Il bello di essere padri
Una bella sorpresa è stato alla Mostra del Cinema di Venezia 2019 il film di Gabriele Salvatores. In molti, tra gli addetti ai lavori, si erano domandati perché Salvatores fosse stato messo fuori Concorso visto il suo curriculum. Il regista napoletano, classe 1950, ha infatti una filmografia di tutto rispetto: dal premio Oscar “Mediterraneo” (1991) al bellissimo “Io non ho paura” (2003), ancora “Quo vadis, baby?” (2005), “Come Dio comanda” (2008) o il più recente “Il ragazzo invisibile” (2014). La motivazione forse risiede nel fatto che “Tutto il mio folle amore” non è un titolo da competizione, bensì un piccolo gioiello da valorizzare per i temi che affronta e che governa con grande luminosità.
Anzitutto c’è il rapporto padre-figlio, un ritessere un legame sfibrato o meglio mai vissuto. Willy è un papà latitante, che si è sottratto al suo ruolo, come anche a tutte le altre responsabilità della sua vita. È un cantante errante, un vagabondo della musica che ha eletto come casa balere e piccoli teatri. Sulla soglia dei quarant’anni, però, Willy capisce che tutto quel girare, al di là dei brividi che prova sul palco – ma quanto è bravo Claudio Santamaria, così credibile e accurato, anche nelle performance canore! –, non gli basta più. C’è uno spazio vuoto nel suo cuore, che ogni giorno diventa sempre più grande e rumoroso. Il sentimento genitoriale, paterno, preme, lotta per emergere. E così Willy va alla ricerca del figlio mai conosciuto.

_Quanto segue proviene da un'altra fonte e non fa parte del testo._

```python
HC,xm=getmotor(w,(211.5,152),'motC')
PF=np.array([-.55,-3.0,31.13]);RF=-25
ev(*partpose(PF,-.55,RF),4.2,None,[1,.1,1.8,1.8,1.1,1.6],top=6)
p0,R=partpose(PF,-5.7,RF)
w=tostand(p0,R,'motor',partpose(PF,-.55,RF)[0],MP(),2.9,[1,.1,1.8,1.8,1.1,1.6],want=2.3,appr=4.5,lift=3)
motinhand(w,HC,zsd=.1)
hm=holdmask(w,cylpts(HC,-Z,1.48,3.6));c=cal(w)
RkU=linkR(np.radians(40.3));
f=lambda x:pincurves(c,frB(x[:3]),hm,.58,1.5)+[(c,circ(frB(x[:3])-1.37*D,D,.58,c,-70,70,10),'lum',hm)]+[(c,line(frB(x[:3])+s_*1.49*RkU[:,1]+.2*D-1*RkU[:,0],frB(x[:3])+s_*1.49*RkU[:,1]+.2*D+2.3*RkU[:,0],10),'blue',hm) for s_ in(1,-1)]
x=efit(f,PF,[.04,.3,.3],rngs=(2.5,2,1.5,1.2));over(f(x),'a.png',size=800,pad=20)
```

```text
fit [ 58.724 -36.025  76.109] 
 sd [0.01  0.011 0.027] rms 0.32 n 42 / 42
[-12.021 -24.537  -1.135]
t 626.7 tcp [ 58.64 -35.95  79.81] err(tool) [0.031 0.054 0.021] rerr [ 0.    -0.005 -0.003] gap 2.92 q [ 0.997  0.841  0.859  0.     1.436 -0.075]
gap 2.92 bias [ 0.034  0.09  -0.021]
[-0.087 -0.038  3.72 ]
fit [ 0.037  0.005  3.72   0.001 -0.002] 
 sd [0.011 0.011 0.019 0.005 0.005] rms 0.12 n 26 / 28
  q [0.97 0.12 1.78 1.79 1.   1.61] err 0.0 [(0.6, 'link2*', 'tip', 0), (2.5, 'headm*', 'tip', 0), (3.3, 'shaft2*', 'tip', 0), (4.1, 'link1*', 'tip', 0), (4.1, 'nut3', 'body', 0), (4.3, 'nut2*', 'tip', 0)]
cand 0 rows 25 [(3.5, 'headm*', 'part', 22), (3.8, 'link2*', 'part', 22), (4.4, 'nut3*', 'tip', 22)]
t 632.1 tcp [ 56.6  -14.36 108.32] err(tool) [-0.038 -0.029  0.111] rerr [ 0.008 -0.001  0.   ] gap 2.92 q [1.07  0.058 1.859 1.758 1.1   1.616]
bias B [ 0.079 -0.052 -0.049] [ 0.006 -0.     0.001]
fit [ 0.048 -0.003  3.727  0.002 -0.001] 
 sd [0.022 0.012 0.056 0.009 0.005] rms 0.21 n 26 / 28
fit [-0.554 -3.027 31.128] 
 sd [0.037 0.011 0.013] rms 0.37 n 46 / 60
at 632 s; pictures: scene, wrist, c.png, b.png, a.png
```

Seconda pista narrativa poi è il tema della disabilità. La sfida di Willy non riguarda solo il recuperare il tempo perso come genitore, il riconquistare il dialogo e la fiducia con un figlio adolescente; è anche quella di capire come rapportarsi con un ragazzo Asperger che ha delle sensibilità diverse, di cui deve tener conto. Dunque è tutto un tentativo, un fare, un trovare i codici giusti di comunicazione, oltre che riuscire a suonare i tasti giusti del cuore.

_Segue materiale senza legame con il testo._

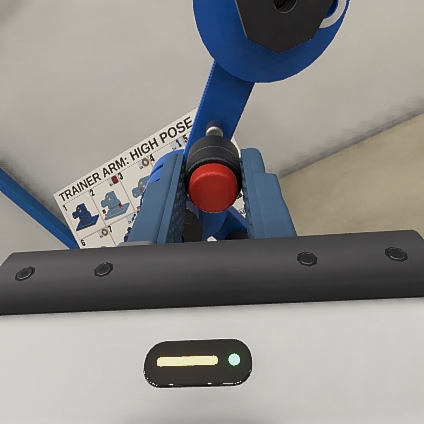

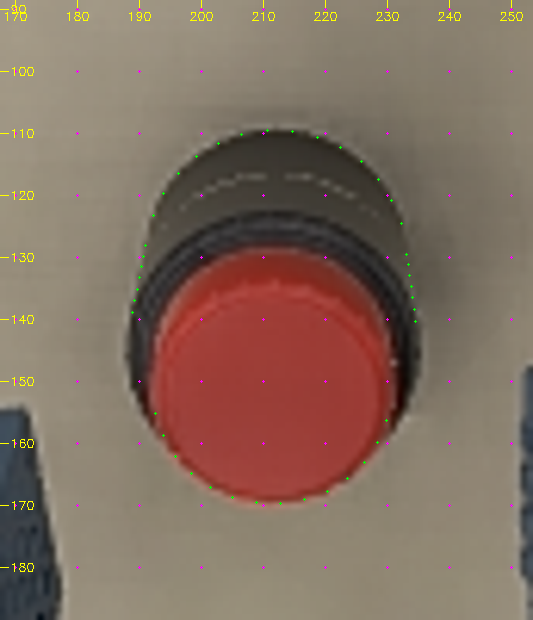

Perché è un piccolo gioiello, una favola sociale, questo film “Tutto il mio folle amore”? Perché nell’affrontare questi temi Salvatores rifugge dagli stereotipi narrativi, soprattutto nel racconto dell’Asperger; ci mette davanti a una storia, a un’istantanea di vita, che però arricchisce con tonalità spensierate e luminose, quasi appunto da favola. Certo, il racconto non è privo di sbavature, rischiando con alcuni passaggi anche l’inverosimile, ma nell’insieme è un film pregiato e di grande qualità, che conquista con facilità per la tenerezza che infonde.

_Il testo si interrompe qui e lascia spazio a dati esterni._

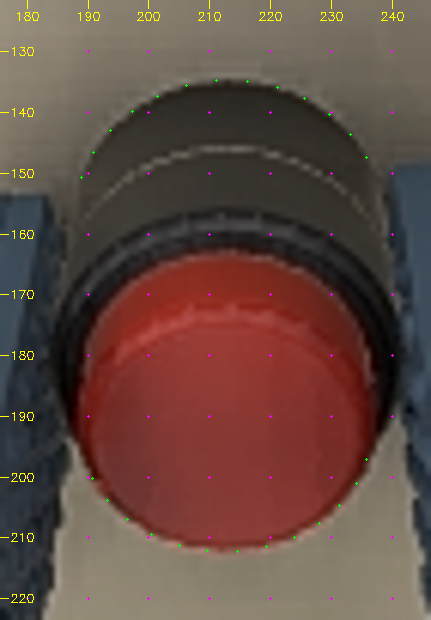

Oltre a uno strepitoso Claudio Santamaria, sono da ricordare le interpretazioni sempre ben calibrate di Valeria Golino e Diego Abatantuono. Il racconto però poggia tutto su Santamaria e il giovane esordiente Giulio Pranno, entrambi così credibili e coinvolgenti. Dal punto di vista pastorale, il film è da valutare come consigliabile, problematico per i temi affrontati e adatto per dibattiti.

In evidenza, un momento del film
“L’uomo è un essere narrante perché è un essere in divenire, che si scopre e si arricchisce nelle trame dei suoi giorni”. Così ci dice papa Francesco nel suo Messaggio. La storia di Willy e Vincent seppur in ritardo trova senso, tessitura. Le loro esistenze solitarie, separate, trovano il baricentro nell’incontro che mancava. Finalmente la parola famiglia diventa completa e Vincent sperimenta così l’amore genitoriale tutto, anche quello paterno di cui era privo, mutilato. Momento chiave del film è in verità il viaggio, che in ogni sussulto trova profondità, ma sempre con la cifra dell’umorismo gentile. Tutto, del viaggio, merita approfondimento: dall’incontro iperbolico sulla macchina, quando Vincent si rivela nell’abitacolo del furgone di Willy, al valicare clandestino il confine tra Slovenia e Croazia; ancora, l’autostop o la vibrante corsa in motocicletta, dove il padre insegna a Vincent a stare in equilibrio insieme. Con lo stesso ritmo.